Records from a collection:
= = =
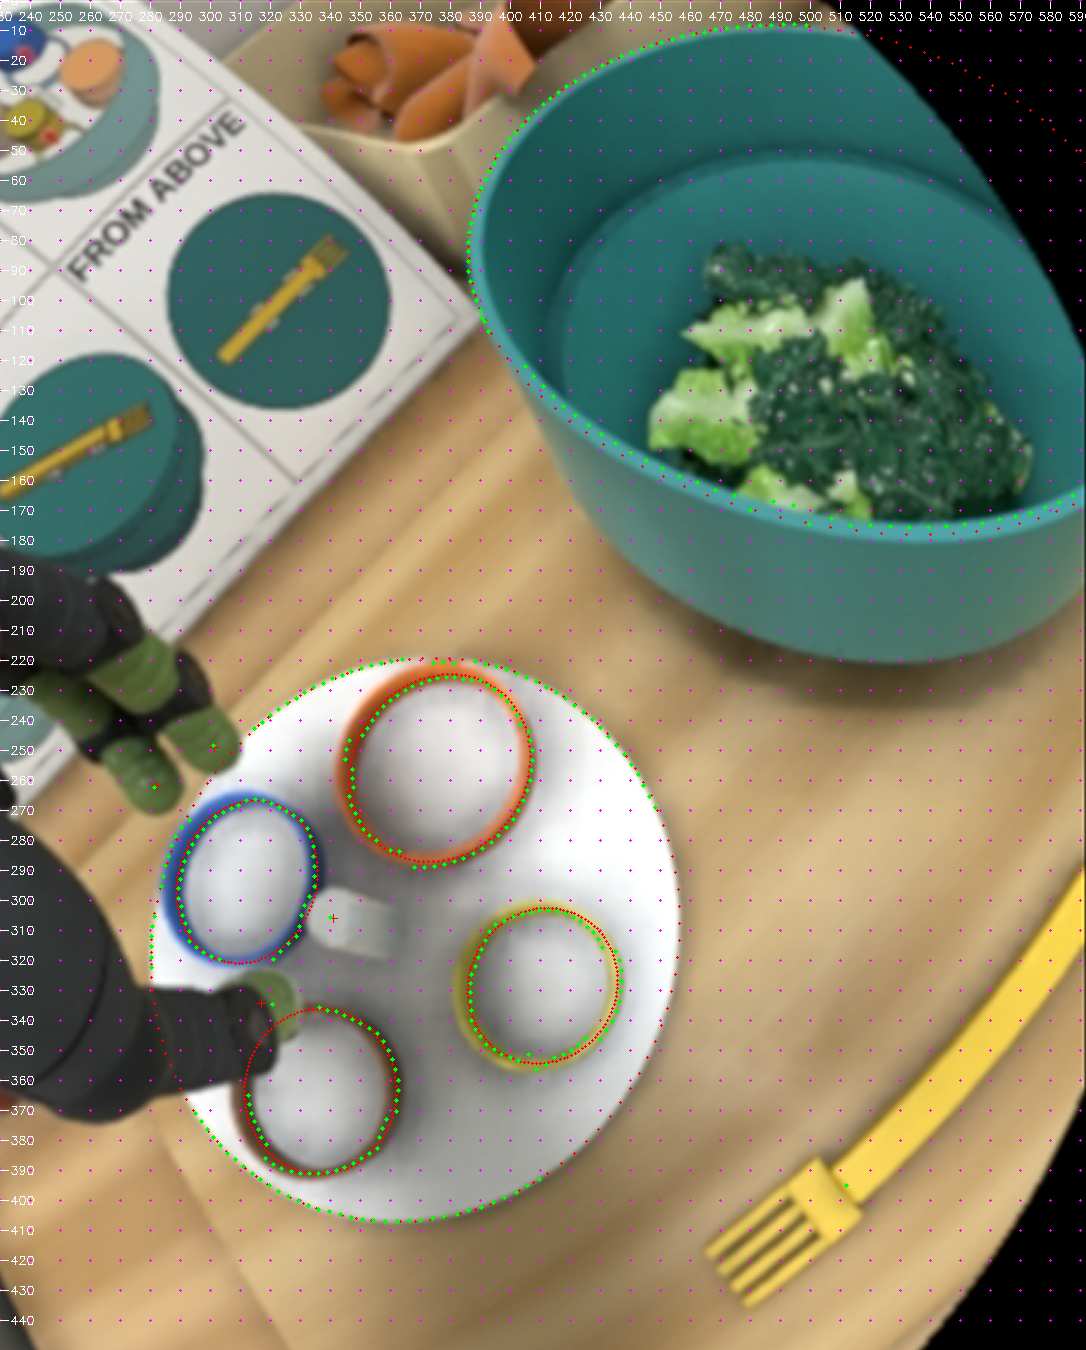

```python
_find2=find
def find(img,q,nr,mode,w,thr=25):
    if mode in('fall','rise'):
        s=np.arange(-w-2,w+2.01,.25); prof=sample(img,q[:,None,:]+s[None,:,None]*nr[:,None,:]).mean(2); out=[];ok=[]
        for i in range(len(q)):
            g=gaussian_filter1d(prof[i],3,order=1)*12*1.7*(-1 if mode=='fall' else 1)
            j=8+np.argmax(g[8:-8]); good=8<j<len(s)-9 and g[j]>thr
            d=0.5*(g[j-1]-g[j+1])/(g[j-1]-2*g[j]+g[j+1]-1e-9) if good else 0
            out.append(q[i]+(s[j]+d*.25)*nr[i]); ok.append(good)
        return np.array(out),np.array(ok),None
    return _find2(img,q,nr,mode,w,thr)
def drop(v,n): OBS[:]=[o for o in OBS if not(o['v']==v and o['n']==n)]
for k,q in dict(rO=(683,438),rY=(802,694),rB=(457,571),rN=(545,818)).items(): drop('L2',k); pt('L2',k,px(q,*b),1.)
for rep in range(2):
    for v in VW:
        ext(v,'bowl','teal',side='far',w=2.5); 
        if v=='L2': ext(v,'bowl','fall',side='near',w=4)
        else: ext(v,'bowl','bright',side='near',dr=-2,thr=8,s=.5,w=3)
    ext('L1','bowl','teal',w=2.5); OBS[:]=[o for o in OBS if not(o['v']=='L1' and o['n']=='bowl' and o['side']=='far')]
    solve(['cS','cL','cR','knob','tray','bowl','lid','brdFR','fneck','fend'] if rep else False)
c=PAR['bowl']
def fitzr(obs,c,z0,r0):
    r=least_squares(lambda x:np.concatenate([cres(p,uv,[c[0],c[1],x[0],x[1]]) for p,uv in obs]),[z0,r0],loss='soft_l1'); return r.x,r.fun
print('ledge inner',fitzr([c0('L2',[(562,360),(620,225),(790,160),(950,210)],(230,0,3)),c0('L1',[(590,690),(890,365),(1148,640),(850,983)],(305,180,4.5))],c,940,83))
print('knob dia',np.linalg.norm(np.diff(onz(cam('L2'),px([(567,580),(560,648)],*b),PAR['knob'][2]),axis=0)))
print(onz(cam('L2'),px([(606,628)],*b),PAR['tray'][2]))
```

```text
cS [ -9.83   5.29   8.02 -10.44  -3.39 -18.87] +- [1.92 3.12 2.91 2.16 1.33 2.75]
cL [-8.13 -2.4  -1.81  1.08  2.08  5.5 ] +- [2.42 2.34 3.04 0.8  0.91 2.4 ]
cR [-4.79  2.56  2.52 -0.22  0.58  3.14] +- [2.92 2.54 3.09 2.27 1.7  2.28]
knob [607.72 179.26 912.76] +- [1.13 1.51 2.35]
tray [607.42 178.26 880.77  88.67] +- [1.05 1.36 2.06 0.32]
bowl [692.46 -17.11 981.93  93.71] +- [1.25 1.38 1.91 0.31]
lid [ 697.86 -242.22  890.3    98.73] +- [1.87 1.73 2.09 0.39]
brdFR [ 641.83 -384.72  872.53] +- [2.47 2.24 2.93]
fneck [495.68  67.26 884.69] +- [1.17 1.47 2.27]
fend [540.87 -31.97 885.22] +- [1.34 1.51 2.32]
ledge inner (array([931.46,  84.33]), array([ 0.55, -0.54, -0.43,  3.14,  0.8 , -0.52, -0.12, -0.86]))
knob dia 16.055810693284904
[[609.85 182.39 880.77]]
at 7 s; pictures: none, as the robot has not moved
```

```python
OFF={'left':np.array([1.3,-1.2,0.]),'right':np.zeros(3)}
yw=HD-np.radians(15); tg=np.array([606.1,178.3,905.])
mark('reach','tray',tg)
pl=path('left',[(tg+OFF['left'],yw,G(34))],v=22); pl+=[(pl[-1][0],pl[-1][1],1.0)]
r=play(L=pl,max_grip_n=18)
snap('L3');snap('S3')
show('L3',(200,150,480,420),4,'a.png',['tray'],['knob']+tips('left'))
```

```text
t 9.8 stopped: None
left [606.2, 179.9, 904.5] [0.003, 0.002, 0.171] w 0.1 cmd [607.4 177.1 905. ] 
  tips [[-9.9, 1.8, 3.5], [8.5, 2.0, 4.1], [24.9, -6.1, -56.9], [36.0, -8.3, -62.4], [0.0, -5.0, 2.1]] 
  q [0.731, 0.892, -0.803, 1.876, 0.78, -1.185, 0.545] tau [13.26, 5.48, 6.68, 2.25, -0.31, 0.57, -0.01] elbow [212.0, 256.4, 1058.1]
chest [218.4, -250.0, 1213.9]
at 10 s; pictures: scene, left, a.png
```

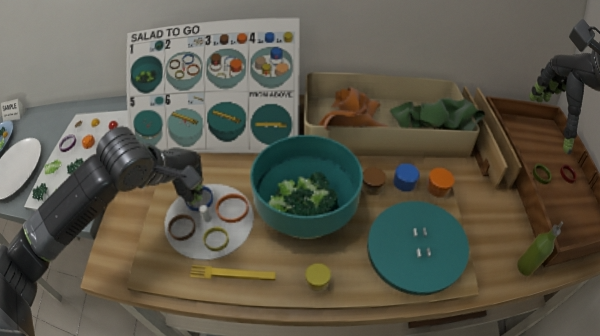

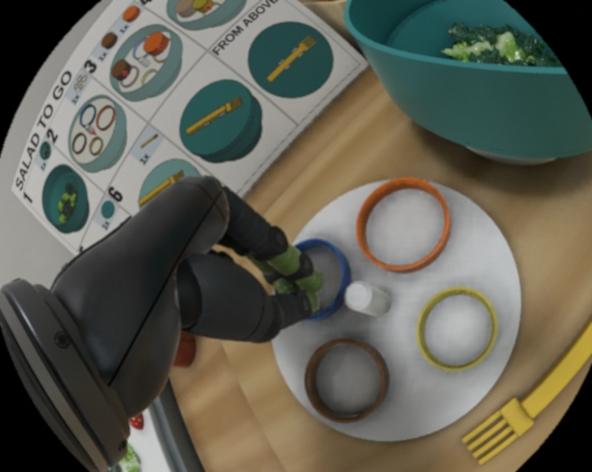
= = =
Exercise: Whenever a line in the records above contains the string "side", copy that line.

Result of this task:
        ext(v,'bowl','teal',side='far',w=2.5); 
        if v=='L2': ext(v,'bowl','fall',side='near',w=4)
        else: ext(v,'bowl','bright',side='near',dr=-2,thr=8,s=.5,w=3)
    ext('L1','bowl','teal',w=2.5); OBS[:]=[o for o in OBS if not(o['v']=='L1' and o['n']=='bowl' and o['side']=='far')]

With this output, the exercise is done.